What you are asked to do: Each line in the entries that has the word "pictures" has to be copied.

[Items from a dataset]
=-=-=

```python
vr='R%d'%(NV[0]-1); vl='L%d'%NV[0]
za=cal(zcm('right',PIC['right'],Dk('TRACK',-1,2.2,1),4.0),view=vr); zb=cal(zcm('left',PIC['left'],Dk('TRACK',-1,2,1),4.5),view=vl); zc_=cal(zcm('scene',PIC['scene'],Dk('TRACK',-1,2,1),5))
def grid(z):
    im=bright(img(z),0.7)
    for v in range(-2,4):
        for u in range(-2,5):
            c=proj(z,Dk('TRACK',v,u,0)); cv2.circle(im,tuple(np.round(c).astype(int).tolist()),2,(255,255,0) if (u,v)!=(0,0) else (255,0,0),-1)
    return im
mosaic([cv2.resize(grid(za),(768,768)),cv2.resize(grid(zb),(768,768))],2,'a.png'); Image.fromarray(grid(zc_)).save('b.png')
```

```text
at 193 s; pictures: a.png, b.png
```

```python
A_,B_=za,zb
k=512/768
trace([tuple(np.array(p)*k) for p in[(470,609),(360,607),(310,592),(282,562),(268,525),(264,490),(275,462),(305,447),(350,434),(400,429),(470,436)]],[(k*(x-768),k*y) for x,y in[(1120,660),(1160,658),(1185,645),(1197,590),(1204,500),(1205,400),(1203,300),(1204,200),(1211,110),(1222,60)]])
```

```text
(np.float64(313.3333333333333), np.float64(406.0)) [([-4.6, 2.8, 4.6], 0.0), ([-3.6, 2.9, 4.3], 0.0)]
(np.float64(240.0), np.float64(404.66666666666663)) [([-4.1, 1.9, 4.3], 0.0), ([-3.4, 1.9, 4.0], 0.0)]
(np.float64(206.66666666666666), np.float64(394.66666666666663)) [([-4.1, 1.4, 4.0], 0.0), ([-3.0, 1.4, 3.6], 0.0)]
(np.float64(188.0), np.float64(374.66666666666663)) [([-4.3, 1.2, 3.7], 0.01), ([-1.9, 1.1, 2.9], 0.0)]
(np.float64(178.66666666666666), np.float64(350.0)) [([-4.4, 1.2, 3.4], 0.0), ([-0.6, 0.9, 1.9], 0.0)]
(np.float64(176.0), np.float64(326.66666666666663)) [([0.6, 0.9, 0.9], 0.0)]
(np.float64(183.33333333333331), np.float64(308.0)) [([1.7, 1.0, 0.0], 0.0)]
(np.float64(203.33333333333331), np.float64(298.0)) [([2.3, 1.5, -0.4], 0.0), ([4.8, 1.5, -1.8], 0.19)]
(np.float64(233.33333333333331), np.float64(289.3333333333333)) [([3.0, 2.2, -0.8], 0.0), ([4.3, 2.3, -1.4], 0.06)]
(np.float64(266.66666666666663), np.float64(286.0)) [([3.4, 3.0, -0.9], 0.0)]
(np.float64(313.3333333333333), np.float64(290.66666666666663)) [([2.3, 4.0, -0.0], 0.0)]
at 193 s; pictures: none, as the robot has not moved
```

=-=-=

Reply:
at 193 s; pictures: a.png, b.png
at 193 s; pictures: none, as the robot has not moved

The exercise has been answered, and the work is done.